China's public security bureau says this year it arrested 45 terrorists
planning an attack at the 2008 Olympics.
China's Public
Security Bureau Spokesman Wu Heping
The bureau said the
arrests took place from January to April in two separate operations in
western Xinjiang province. They said they also seized 20 explosive
devices, more than 100 kilograms of explosive materials, and a book on
how to start a holy war.
Bureau spokesman Wu Heping said the groups were plotting attacks on
major cities and to abduct foreigners and Olympic athletes. He said some
of those arrested were ordered to watch government buildings, military
facilities, and hotels that receive foreigners.

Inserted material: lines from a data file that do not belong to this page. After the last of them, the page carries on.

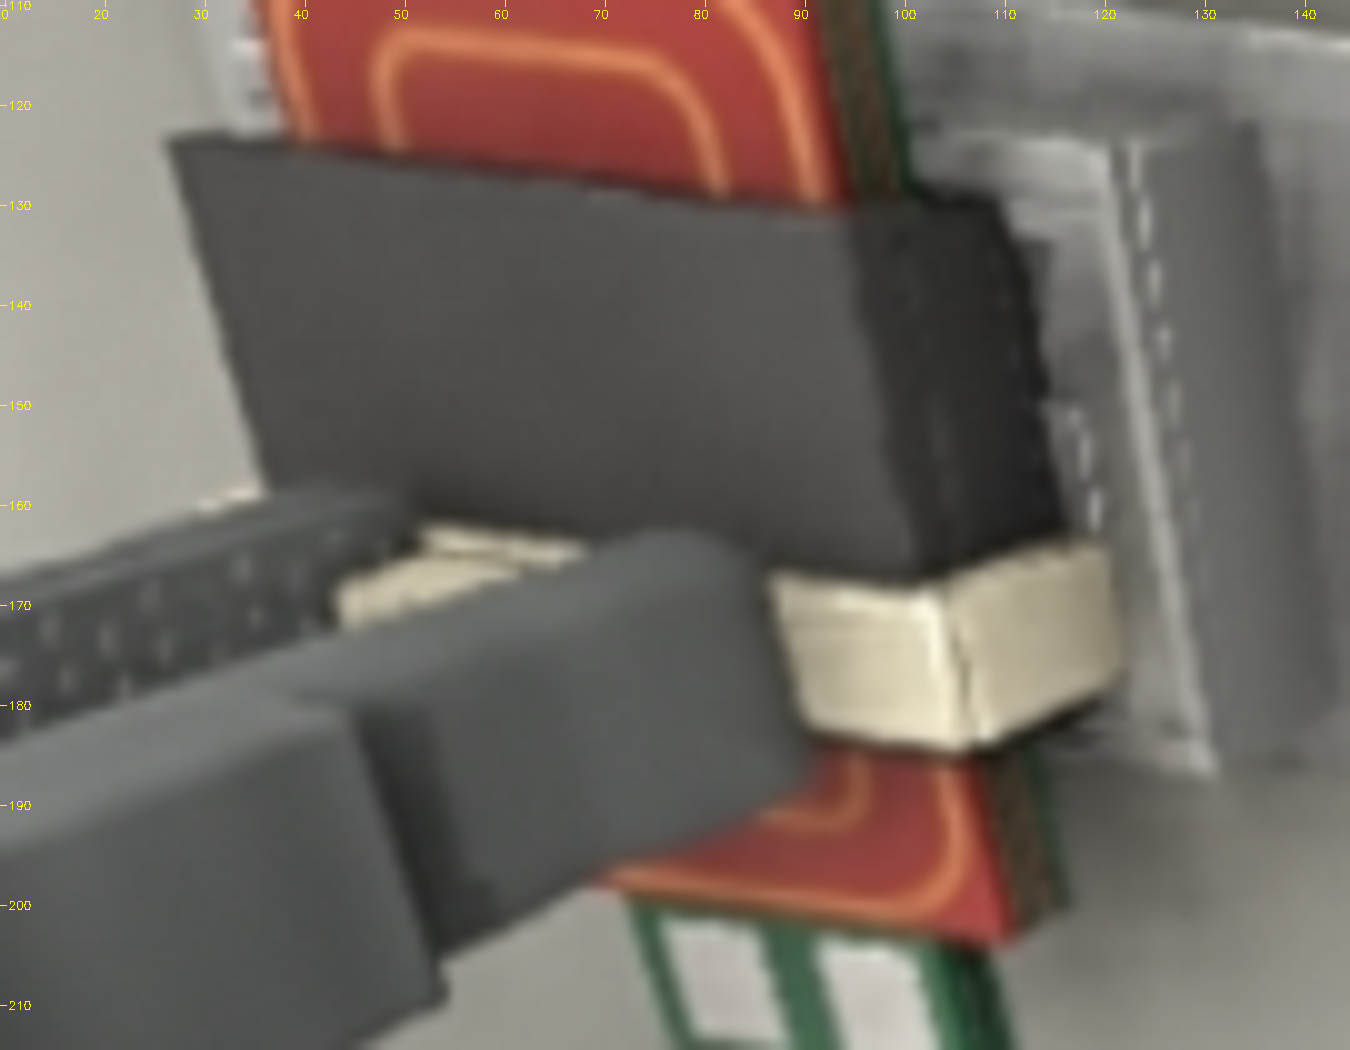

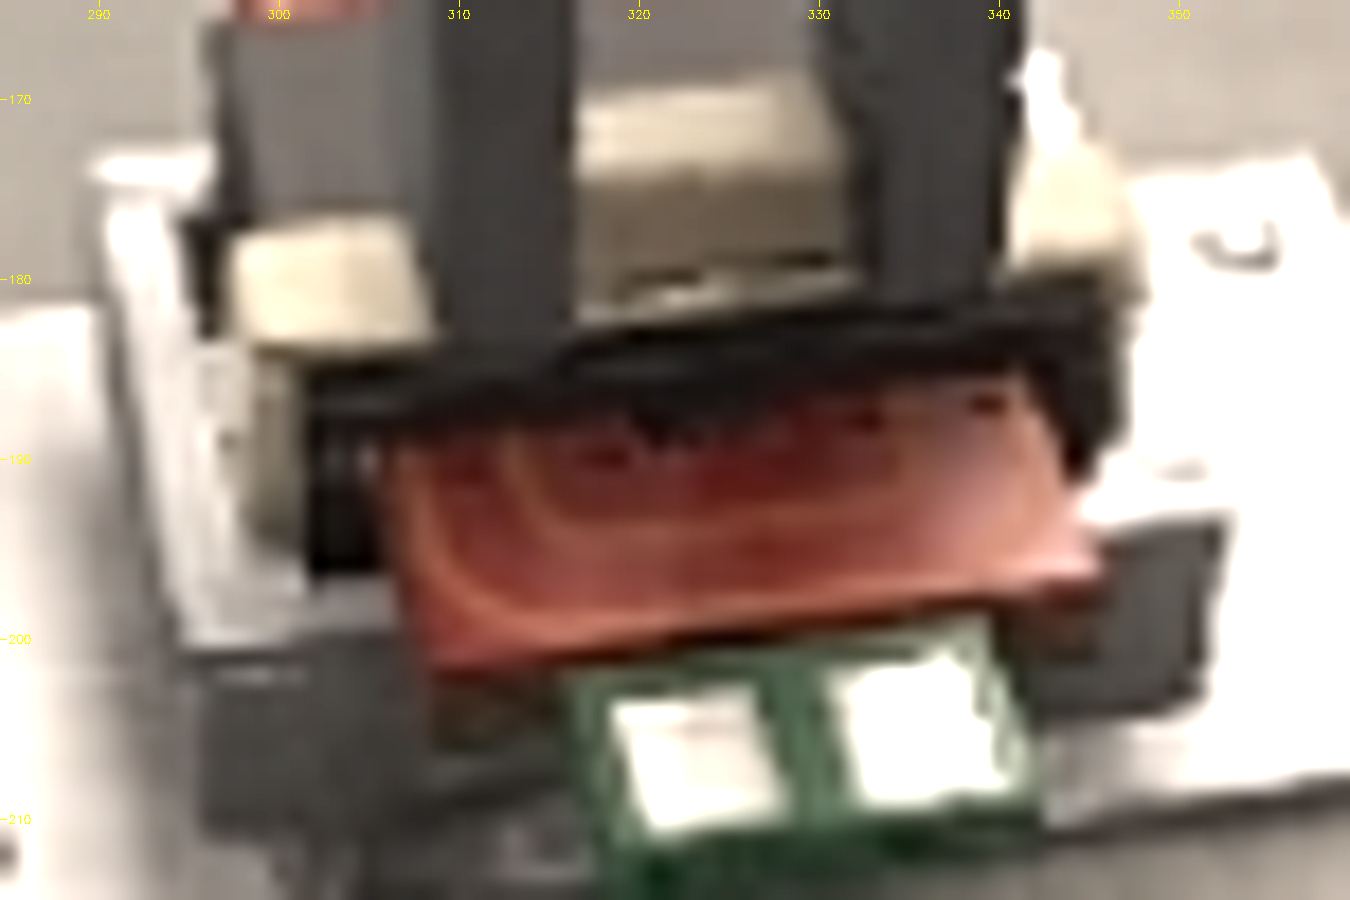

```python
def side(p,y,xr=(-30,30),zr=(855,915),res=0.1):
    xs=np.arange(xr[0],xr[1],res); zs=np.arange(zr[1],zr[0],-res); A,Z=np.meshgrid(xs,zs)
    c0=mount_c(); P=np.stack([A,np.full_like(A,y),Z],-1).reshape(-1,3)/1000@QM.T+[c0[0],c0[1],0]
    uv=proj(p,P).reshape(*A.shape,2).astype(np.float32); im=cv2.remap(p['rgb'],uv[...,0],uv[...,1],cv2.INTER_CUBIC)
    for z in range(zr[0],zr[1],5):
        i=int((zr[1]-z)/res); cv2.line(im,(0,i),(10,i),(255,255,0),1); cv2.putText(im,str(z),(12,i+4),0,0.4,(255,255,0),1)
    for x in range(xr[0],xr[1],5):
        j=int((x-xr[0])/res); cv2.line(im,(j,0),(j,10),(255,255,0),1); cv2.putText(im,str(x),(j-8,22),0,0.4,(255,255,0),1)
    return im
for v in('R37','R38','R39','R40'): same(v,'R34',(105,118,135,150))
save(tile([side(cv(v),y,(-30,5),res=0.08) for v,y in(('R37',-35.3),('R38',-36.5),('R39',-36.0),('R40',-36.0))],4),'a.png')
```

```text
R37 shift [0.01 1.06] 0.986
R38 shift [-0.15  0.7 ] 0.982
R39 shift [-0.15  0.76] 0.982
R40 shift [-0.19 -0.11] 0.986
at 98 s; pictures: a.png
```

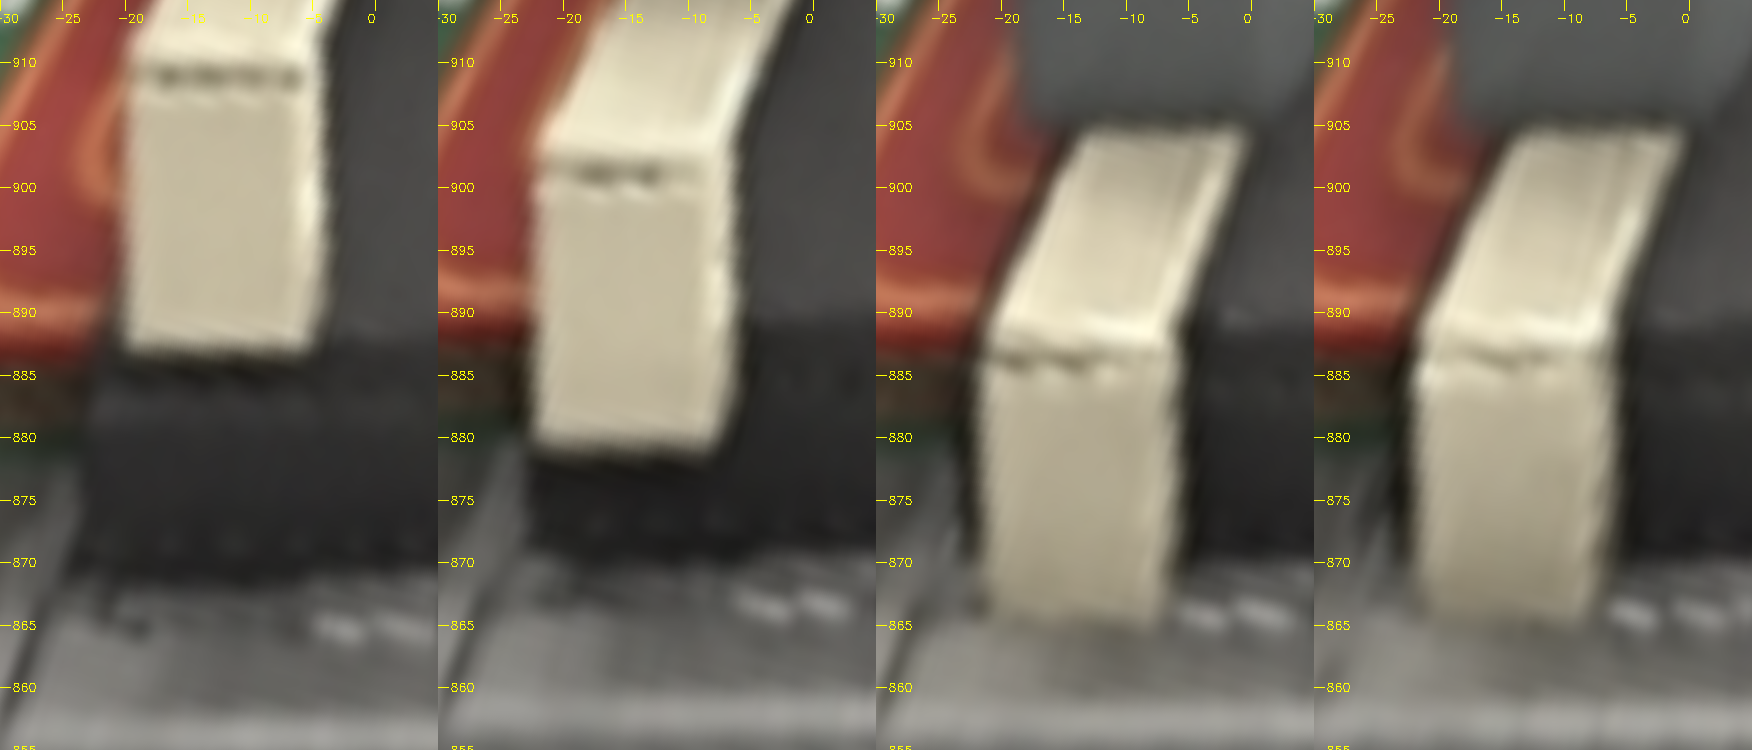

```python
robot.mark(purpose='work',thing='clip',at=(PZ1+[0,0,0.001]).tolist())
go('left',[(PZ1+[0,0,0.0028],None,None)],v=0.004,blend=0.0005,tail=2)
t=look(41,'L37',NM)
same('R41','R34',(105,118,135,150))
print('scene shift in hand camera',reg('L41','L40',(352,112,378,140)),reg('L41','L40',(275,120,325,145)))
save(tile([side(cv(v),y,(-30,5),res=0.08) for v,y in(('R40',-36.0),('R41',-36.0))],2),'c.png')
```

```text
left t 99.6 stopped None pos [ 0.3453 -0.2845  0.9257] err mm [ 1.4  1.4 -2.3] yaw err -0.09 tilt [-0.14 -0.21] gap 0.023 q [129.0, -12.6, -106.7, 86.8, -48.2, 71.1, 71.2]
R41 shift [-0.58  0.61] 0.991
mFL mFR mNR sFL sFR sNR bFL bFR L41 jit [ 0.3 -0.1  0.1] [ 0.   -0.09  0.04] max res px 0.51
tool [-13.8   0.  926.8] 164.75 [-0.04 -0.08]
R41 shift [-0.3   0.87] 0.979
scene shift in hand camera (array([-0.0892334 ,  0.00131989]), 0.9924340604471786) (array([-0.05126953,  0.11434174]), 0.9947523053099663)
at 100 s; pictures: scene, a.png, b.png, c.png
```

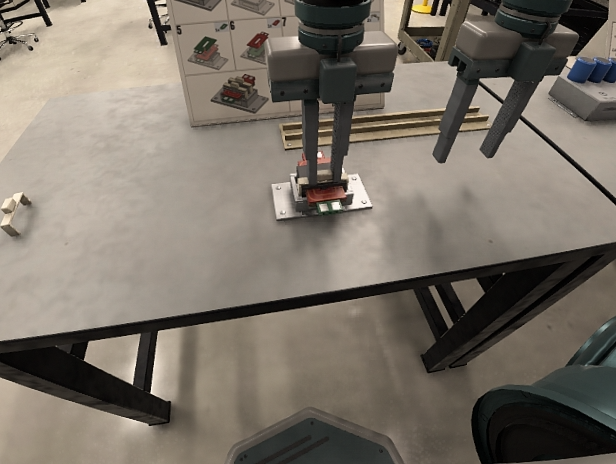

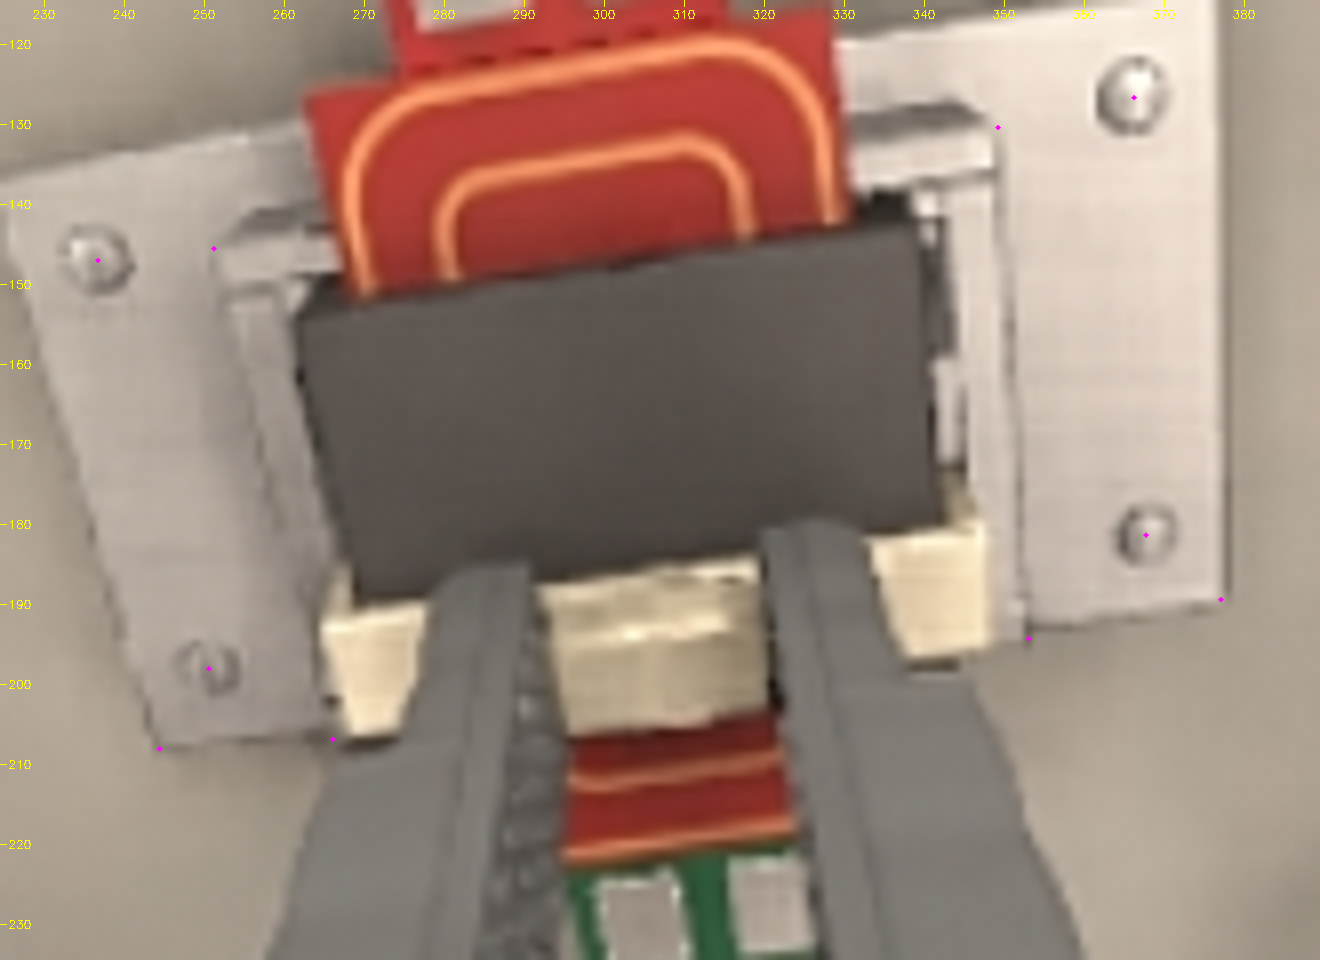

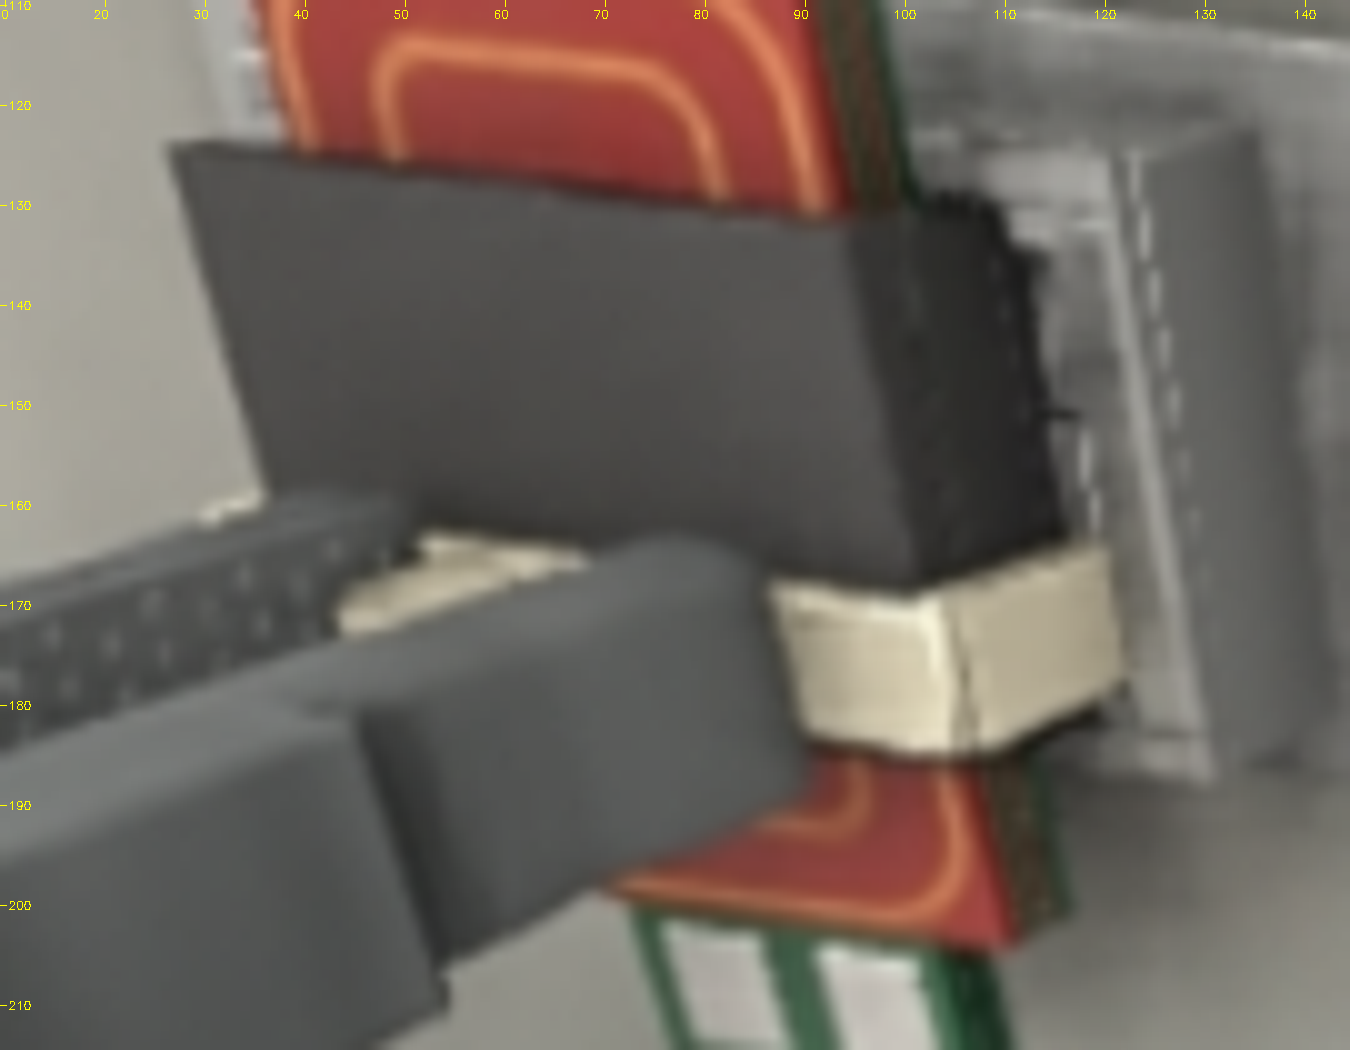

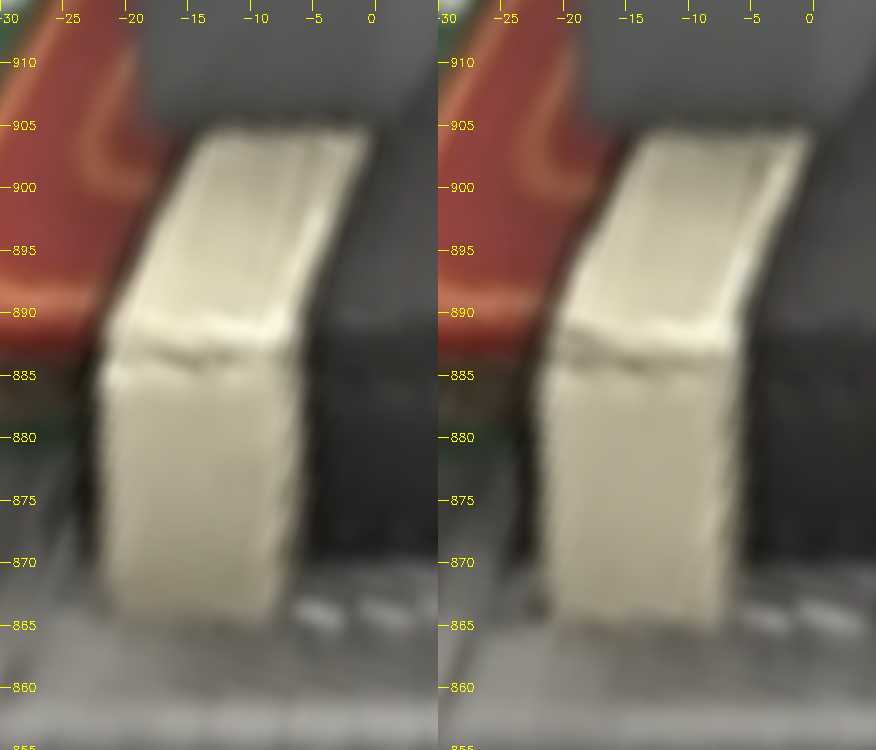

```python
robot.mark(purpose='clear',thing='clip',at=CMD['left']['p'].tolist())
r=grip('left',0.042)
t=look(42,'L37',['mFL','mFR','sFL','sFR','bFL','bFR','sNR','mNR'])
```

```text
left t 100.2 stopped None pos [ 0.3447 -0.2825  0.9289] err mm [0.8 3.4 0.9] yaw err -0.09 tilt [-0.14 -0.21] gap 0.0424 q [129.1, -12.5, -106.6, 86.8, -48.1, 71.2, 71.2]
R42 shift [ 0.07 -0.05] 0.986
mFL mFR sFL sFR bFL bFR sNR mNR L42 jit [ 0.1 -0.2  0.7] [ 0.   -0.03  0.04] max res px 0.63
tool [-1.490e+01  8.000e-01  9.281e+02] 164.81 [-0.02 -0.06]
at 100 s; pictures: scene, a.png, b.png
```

Wu says under the orders of the "East Turkistan Islamic Movement" the
gangs planned to prepare terrorist attacks before April. He says they
were to carry out poisonings, bombings, and other terrorist attacks in
Beijing, Shanghai, and other places in May in order to disrupt and wreck
the Olympic Games.

The East Turkistan Islamic Movement is a militant group seeking
independence for China's western Xinjiang province. After the September
11, 2001 attacks, the U.S. State Department designated the group a
terrorist organization and said it had links to al-Qaida.
But critics say China has produced little evidence of an organized
terrorist threat and accuse Beijing of using terrorism as an excuse to
use heavy-handed tactics against independence-leaning Muslims. Xinjiang
is populated mainly by ethnic Uighur Muslims.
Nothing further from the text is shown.